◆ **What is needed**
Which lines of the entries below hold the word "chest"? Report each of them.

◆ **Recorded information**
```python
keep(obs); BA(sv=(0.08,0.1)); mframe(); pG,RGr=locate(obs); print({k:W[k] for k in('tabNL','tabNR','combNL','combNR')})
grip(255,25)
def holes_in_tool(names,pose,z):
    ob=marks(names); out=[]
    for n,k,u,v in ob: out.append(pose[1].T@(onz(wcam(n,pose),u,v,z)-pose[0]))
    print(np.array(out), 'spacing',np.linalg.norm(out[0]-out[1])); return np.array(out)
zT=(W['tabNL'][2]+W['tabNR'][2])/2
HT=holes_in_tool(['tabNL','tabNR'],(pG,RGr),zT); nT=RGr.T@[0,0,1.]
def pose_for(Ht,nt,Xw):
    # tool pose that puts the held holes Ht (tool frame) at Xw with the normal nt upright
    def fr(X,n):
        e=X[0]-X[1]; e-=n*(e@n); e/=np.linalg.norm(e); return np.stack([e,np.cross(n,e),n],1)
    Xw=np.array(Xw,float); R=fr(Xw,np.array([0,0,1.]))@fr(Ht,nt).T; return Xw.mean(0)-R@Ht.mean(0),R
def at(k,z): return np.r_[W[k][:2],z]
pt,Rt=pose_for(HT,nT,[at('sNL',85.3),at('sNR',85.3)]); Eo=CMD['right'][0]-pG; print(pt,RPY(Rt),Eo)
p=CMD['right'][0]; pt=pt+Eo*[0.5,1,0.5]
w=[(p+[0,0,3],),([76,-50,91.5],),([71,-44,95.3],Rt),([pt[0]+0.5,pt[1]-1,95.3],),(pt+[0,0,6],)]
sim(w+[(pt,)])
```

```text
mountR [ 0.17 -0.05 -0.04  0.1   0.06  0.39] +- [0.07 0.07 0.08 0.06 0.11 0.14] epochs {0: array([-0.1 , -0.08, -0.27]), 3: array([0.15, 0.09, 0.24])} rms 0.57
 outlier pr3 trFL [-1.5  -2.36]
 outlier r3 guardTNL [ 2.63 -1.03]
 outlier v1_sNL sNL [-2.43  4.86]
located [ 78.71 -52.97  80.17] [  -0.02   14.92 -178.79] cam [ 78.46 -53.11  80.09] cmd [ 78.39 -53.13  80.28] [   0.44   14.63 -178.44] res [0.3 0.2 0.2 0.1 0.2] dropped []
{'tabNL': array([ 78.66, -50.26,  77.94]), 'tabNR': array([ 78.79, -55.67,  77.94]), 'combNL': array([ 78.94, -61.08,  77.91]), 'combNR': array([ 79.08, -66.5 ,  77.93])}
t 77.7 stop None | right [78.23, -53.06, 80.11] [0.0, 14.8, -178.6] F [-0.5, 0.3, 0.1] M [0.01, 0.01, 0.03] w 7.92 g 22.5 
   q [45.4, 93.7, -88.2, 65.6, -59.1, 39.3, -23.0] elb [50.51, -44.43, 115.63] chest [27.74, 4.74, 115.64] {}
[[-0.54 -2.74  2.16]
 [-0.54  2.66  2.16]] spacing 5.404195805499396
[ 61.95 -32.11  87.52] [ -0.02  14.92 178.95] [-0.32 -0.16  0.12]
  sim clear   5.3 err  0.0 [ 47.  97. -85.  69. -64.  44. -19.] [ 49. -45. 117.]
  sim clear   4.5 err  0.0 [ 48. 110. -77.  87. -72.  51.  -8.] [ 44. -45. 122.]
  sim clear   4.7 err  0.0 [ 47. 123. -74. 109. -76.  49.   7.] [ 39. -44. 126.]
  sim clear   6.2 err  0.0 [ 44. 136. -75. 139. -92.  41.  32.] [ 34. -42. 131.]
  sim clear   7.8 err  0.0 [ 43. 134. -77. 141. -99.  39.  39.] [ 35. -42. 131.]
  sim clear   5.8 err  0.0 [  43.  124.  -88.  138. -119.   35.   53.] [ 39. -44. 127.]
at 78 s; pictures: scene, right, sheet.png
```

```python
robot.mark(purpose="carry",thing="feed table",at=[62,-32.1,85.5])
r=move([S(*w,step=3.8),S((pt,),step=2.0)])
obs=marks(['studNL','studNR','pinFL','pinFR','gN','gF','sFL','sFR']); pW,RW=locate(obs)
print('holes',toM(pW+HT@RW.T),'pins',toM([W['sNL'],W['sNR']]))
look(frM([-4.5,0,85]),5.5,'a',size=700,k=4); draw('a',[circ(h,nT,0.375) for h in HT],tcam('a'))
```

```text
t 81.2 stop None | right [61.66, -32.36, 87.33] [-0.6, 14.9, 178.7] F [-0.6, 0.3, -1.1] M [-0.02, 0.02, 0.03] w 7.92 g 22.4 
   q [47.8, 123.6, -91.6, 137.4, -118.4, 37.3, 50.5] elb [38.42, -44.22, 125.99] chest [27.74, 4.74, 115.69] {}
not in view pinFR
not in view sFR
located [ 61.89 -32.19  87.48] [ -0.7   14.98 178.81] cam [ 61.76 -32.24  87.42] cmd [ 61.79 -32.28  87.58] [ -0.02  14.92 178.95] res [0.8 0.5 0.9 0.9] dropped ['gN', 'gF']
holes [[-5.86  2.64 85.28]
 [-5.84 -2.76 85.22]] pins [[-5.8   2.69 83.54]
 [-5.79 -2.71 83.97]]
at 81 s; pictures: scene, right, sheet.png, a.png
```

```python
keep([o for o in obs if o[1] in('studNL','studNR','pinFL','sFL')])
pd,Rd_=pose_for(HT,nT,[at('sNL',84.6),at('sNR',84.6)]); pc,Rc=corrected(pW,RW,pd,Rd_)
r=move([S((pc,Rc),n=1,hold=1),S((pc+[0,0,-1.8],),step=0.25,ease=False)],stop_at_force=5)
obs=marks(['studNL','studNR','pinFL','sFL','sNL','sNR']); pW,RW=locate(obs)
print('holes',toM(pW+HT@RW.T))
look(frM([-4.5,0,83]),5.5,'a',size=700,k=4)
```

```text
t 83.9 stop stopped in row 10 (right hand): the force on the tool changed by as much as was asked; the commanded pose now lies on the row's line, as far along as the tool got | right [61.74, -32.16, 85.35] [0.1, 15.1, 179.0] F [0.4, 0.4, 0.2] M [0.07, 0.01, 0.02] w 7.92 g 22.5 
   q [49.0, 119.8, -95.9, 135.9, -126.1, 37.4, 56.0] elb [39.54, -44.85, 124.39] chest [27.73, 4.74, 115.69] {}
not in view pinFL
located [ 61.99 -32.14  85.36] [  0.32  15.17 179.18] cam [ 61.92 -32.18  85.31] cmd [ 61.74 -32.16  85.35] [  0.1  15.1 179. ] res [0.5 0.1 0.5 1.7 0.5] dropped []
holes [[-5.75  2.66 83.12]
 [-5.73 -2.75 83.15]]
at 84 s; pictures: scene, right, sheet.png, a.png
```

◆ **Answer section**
   q [45.4, 93.7, -88.2, 65.6, -59.1, 39.3, -23.0] elb [50.51, -44.43, 115.63] chest [27.74, 4.74, 115.64] {}
   q [47.8, 123.6, -91.6, 137.4, -118.4, 37.3, 50.5] elb [38.42, -44.22, 125.99] chest [27.74, 4.74, 115.69] {}
   q [49.0, 119.8, -95.9, 135.9, -126.1, 37.4, 56.0] elb [39.54, -44.85, 124.39] chest [27.73, 4.74, 115.69] {}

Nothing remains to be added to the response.